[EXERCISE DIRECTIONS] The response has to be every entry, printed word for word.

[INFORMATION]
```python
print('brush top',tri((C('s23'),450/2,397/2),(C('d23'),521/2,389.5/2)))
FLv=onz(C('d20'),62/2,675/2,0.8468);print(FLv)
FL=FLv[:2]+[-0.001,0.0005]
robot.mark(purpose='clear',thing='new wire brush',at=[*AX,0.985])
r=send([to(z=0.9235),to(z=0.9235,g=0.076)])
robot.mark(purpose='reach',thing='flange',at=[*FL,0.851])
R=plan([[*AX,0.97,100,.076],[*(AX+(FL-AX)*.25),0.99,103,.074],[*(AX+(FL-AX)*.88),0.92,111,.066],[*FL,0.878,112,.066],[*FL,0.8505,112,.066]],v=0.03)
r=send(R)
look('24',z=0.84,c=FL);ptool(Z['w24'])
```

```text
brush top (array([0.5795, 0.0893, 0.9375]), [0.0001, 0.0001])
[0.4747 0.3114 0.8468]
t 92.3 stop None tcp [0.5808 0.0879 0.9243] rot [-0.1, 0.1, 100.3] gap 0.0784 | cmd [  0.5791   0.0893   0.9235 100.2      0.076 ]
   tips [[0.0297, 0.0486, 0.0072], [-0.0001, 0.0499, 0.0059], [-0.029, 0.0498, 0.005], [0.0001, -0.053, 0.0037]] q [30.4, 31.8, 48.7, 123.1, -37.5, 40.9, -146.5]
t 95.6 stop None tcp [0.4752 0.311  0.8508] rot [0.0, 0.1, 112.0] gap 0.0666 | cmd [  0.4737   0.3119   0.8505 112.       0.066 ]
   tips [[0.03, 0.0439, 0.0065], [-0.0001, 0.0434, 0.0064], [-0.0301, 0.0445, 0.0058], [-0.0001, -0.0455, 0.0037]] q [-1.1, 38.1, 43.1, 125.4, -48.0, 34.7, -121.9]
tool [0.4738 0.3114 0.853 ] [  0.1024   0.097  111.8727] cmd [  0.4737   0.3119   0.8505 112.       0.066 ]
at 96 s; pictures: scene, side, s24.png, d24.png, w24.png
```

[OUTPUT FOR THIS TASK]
```python
print('brush top',tri((C('s23'),450/2,397/2),(C('d23'),521/2,389.5/2)))
FLv=onz(C('d20'),62/2,675/2,0.8468);print(FLv)
FL=FLv[:2]+[-0.001,0.0005]
robot.mark(purpose='clear',thing='new wire brush',at=[*AX,0.985])
r=send([to(z=0.9235),to(z=0.9235,g=0.076)])
robot.mark(purpose='reach',thing='flange',at=[*FL,0.851])
R=plan([[*AX,0.97,100,.076],[*(AX+(FL-AX)*.25),0.99,103,.074],[*(AX+(FL-AX)*.88),0.92,111,.066],[*FL,0.878,112,.066],[*FL,0.8505,112,.066]],v=0.03)
r=send(R)
look('24',z=0.84,c=FL);ptool(Z['w24'])
```

```text
brush top (array([0.5795, 0.0893, 0.9375]), [0.0001, 0.0001])
[0.4747 0.3114 0.8468]
t 92.3 stop None tcp [0.5808 0.0879 0.9243] rot [-0.1, 0.1, 100.3] gap 0.0784 | cmd [  0.5791   0.0893   0.9235 100.2      0.076 ]
   tips [[0.0297, 0.0486, 0.0072], [-0.0001, 0.0499, 0.0059], [-0.029, 0.0498, 0.005], [0.0001, -0.053, 0.0037]] q [30.4, 31.8, 48.7, 123.1, -37.5, 40.9, -146.5]
t 95.6 stop None tcp [0.4752 0.311  0.8508] rot [0.0, 0.1, 112.0] gap 0.0666 | cmd [  0.4737   0.3119   0.8505 112.       0.066 ]
   tips [[0.03, 0.0439, 0.0065], [-0.0001, 0.0434, 0.0064], [-0.0301, 0.0445, 0.0058], [-0.0001, -0.0455, 0.0037]] q [-1.1, 38.1, 43.1, 125.4, -48.0, 34.7, -121.9]
tool [0.4738 0.3114 0.853 ] [  0.1024   0.097  111.8727] cmd [  0.4737   0.3119   0.8505 112.       0.066 ]
at 96 s; pictures: scene, side, s24.png, d24.png, w24.png
```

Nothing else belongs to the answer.